Purpose: The present study comprises a retrospective evaluation of the potential application of mandibular repositioning appliance (MRA) therapy preceding maxillomandibular advancement (MMA) surgery in the treatment of the Obstructive Sleep Apnea-Hypopnea Syndrome (OSAHS). Our initial experiences with a new surgical protocol, in which MRA therapy serves as a predictor for success of MMA surgery, are reported.
Patients and methods: Forty-three consecutive patients with OSAHS treated with MRA therapy were considered for inclusion (mean+/-SD; Apnea-Hypopnea Index [AHI]=27+/-20; age=53+/-9 years). All patients displaying a substantial improvement in their AHI with MRA therapy (ie,>50% reduction) who preferred surgical rather than "prosthetic" advancement of the mandible were offered MMA surgery. Accordingly, 4 out of 43 patients were treated with MMA surgery. The AHI was used as the primary outcome measure, with MMA surgery being considered successful in case of a postoperative AHI <5.
Results: All 4 patients included displayed substantial improvement in their AHI following MRA therapy. Moreover, in 3 patients MRA therapy resulted in a post-treatment AHI <or=5. With respect to the primary outcome measure, successful OSAHS management was attained in all 4 patients following MMA surgery.
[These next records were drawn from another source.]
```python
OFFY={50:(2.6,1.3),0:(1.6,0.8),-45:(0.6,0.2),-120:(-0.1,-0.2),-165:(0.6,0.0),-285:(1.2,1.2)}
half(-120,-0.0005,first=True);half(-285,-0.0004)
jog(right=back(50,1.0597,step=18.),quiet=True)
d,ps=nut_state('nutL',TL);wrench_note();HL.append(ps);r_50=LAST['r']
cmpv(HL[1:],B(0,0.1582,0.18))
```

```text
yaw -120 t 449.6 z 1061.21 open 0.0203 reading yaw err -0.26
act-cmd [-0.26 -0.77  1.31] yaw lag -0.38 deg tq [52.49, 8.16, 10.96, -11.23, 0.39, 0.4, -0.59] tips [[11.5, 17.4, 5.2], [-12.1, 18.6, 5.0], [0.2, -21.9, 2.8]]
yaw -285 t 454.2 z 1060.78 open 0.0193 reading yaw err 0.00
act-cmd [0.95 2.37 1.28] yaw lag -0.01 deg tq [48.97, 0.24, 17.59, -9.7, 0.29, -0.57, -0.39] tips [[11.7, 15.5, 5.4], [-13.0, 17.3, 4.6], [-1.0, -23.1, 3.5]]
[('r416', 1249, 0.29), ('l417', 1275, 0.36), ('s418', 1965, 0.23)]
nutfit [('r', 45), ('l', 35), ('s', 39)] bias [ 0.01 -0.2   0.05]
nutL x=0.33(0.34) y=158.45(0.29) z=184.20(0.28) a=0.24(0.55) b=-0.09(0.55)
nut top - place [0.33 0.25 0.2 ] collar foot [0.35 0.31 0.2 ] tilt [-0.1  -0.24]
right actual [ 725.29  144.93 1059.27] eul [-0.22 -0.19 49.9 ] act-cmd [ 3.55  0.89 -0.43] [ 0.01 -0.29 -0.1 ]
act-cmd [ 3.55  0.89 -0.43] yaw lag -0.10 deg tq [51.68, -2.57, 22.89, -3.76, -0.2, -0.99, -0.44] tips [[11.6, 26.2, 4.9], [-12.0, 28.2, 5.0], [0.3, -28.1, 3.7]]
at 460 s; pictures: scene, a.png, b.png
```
Conclusion: Results from the 4 patients included in the present study suggest that MRA therapy might be a good predictor for the success of MMA surgery in OSAHS management. Although confirmation in a larger study sample is indicated, we conclude that patients with a substantial reduction in baseline AHI with MRA therapy appear to be candidates for MMA surgery.